Mutsuz toprakta mutlu canlı yetişmez. Can mutlu değilse o zaman bana ne bu rakamlardan, sayılardan.
Dünyadaki en son ve önemli trend sağlıklı ve yerel beslenme.
Dünyada yeni trend olan bu hareketi Antalya binlerce yıl önceden beri ilk uygulayanlardandı. Şimdi bizim en ananevi zenginliklerimiz bize uzak ülkelerden yeni trend olarak geri dönüyor. Ne kadar üzücü.
Yerel ve sağlıklı sözcükleri bir araya gelince zaten geleceğin turizminin şifrelerini çözmüş oluyorsunuz. Antalya yerel ve sağlıklı beslenmenin dünya merkezi olmalıdır. Antalya ismini duyanların ağzı sulanmalı, gönlü heyecanlanmalıdır.

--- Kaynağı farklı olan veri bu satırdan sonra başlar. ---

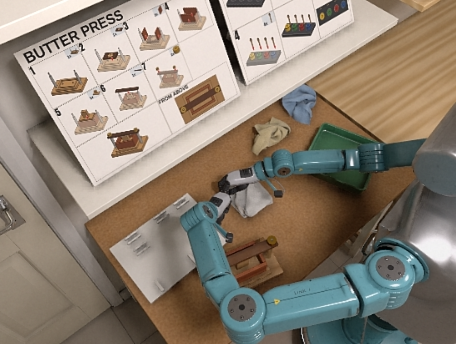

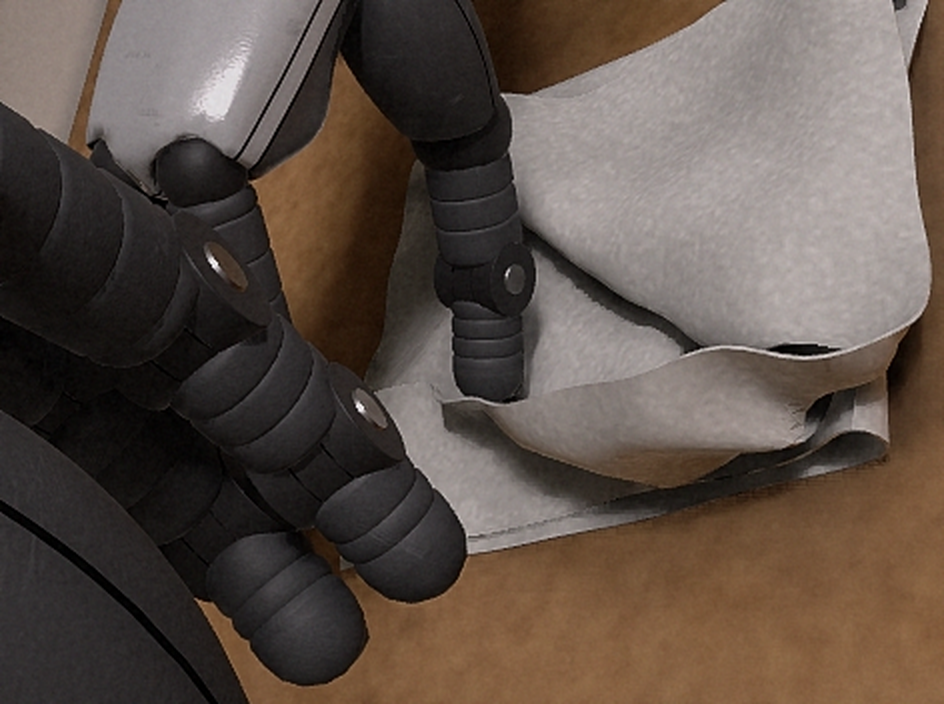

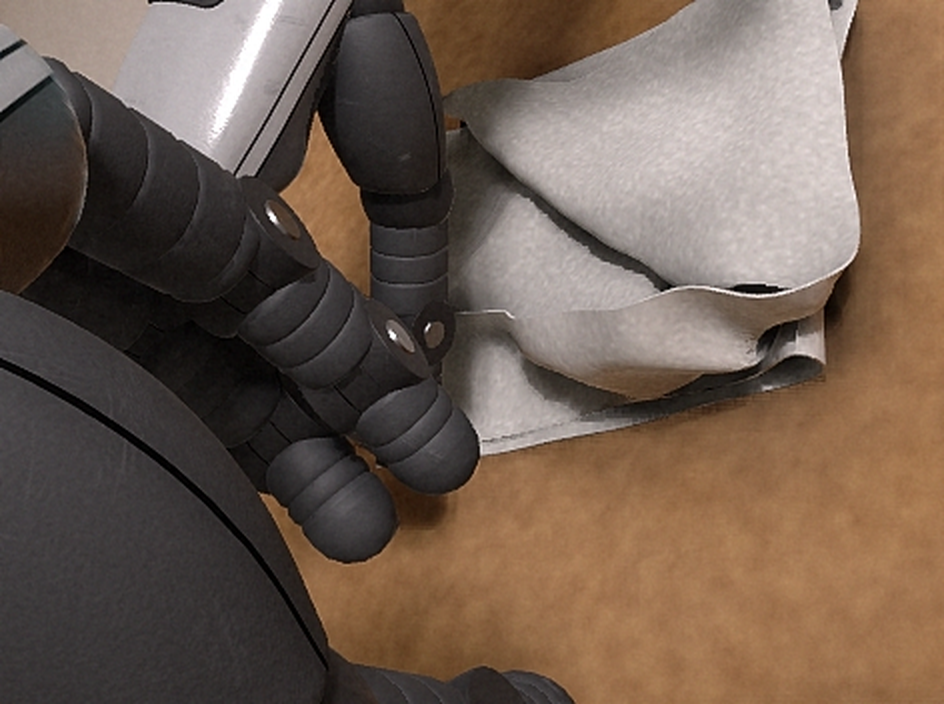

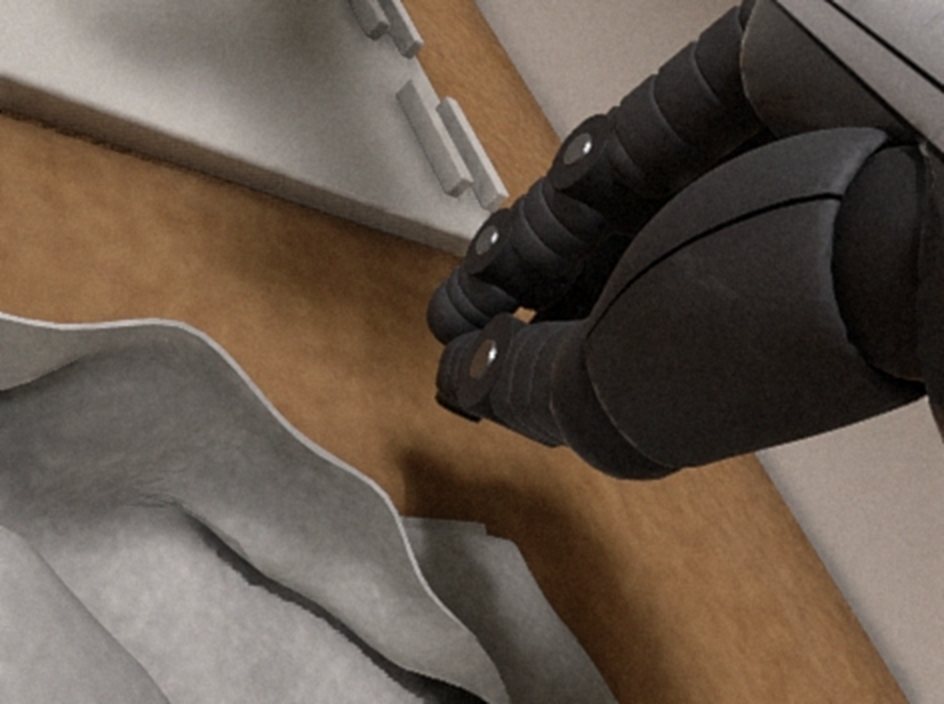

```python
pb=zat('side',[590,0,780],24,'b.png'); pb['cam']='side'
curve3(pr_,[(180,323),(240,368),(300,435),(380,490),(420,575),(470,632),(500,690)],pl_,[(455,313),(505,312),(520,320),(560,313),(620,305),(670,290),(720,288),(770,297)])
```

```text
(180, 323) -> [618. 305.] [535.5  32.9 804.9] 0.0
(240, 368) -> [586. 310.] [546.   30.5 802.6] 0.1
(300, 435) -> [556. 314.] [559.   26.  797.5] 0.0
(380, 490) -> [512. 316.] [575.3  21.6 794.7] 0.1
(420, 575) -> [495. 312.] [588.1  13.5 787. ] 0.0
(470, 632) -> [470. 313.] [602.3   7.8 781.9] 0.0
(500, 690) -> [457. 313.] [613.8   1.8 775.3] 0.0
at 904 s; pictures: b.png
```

Bu duyguları yaratacak ve kurumsal olarak işleyecek, yönetecek liyakatlı insanlarımız fazlası ile var.
Nirvana logoon luxury akıllı bir hamle ile konseptini Local & Healthy All Inclusive Resort diye değiştirdi. Bu sürdürebilir hizmet anlayışının resort işletmeciliğinde öncüsü oldu.
Cyristal grubunu kutlarım.
*****
Küresel turizmi tehdit eden yeni terör:
Kir ve zehir
Müşteri tatilde sağlığını güçlendirmek istiyor ve kirli, pisletilmiş, zehirlenmiş noktalardan tamamen uzaklaşıyor, oraları ne kadar tarihi, ne kadar popülerde olsa ismini duymak, yerini bile bilmek istemiyor.
Müşterinin gözünde artık gerçek lüks sağlıklı ve güvenli olandır, bu anlamda Antalya’da da sıkıntılar var ve turist bunu biliyor, görüyor
Aşırı ilaçlama, yoğun plastik, blok beton, bunların hepsi turistlerinde konuştuğu konular:
Sayın protokol siz bunları duymuyorsunuz çünkü Antalya’ya gelen turistler ile konuşmuyorsunuz.
Ben konuşuyorum, sizde artık konuşun, Antalya hakkında bilmediklerinizi turistlerden öğrenebilirsiniz.